Thus, in the present invention, the claw pole number P was increased as much as the ratio of the number of poles/outside diameter, i.e., the ratio of the claw pole number/outside diameter of field core became larger than the ratio of the number of poles/outside diameter that produces the maximum output current under the condition that no permanent magnets are provided. According to the experimental results shown in FIG. 5, it was discovered that the principle was verified because, where the permanent magnets are interposed contrary to the case without the magnets, the maximum value moved, the adequate P/D range turned out to be 0.1-0.2 with the residual magnetic flux density of the permanent magnet being higher than 0.25 tesla. The maximum value also became larger compared with the conventional case.

As described above, according to the present invention, since the ratio of the number of poles/outside diameter is set larger than the case of non-magnet type field cores and the residual magnetic flux ratio of the permanent magnets is set at 1.62×10^-1 (1/mm) in a range higher than 0.25 tesla, not only can the output be increased more than the conventional alternating current generator for a motor vehicle that uses a non-magnetic type field core, but also the present invention offers an improvement over the alternating current generator utilizing a magnet type field core.

The present invention also achieves superior cooling as radiating spaces are secured between the internal surface in the peripheral direction of the permanent magnets and the external surface in the peripheral direction of the armature coil.

Further, the present invention provides for a better bonding between the permanent magnets and the claw poles because the permanent magnets are provided with grooves to accommodate the claw poles and at the same time are formed in a cylindrical shape. In the present invention, as the permanent magnets may be secured between the claw poles in a manner so as to be buried in resin holders, the permanent magnets can be easily assembled during rotor manufacture, and also the magnets are protected from foreign substances.
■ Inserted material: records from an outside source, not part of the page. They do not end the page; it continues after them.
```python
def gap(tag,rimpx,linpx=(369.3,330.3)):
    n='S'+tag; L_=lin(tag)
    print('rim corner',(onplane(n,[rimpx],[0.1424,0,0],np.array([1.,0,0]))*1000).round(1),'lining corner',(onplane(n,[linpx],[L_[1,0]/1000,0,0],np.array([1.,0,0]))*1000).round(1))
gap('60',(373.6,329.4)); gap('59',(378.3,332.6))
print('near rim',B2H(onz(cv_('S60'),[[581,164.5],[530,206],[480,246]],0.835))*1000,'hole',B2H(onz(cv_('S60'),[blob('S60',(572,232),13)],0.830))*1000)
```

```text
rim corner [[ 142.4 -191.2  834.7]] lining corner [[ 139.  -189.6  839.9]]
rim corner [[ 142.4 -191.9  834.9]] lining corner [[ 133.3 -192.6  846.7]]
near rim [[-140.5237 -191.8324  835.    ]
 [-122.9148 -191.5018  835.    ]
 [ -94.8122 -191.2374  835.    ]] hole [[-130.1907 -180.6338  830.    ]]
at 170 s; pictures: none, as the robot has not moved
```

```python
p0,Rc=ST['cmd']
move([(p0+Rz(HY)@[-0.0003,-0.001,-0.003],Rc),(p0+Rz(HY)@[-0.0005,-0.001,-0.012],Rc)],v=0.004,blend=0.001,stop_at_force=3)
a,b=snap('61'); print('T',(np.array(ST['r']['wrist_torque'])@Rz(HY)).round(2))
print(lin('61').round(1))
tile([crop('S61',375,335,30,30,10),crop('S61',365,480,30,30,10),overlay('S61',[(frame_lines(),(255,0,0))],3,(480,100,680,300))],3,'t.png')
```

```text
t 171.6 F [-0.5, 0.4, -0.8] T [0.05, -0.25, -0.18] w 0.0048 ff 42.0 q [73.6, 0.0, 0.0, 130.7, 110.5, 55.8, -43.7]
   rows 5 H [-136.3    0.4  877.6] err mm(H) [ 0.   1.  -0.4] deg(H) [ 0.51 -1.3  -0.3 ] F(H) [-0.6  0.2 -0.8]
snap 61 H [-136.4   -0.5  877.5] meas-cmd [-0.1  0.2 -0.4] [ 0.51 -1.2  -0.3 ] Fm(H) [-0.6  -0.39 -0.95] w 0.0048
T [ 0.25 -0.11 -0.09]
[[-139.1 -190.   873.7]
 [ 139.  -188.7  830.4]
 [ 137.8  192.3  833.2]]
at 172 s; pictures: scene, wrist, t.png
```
BRIEF DESCRIPTION OF THE DRAWINGS

Other objects, features and characteristics of the present invention as well as the function of related parts will be better understood from a study of the following detailed description, the appended claims, and the drawings. In the drawings:

FIG. 1 is a sectional view of a rotary field type rotary electric machine of one embodiment of the present invention;

FIG. 2 is an elevational view of the half field core used in the embodiment of FIG. 1;

FIG. 3 is a front view of the field core used in the embodiment of FIG. 1;

FIG. 4 is an exploded view illustrating the outer periphery of the half field cores according to the embodiment of FIG. 1;

FIG. 5 is a characteristic chart depicting the relationship between the pole number/outside diameter ratio and the maximum output current of the embodiment and conventional products;

FIG. 6 is a partial perspective view of another holding method for the permanent magnets; and

FIG. 7 is a perspective view of a resin holder, which may be used as shown in FIG. 6.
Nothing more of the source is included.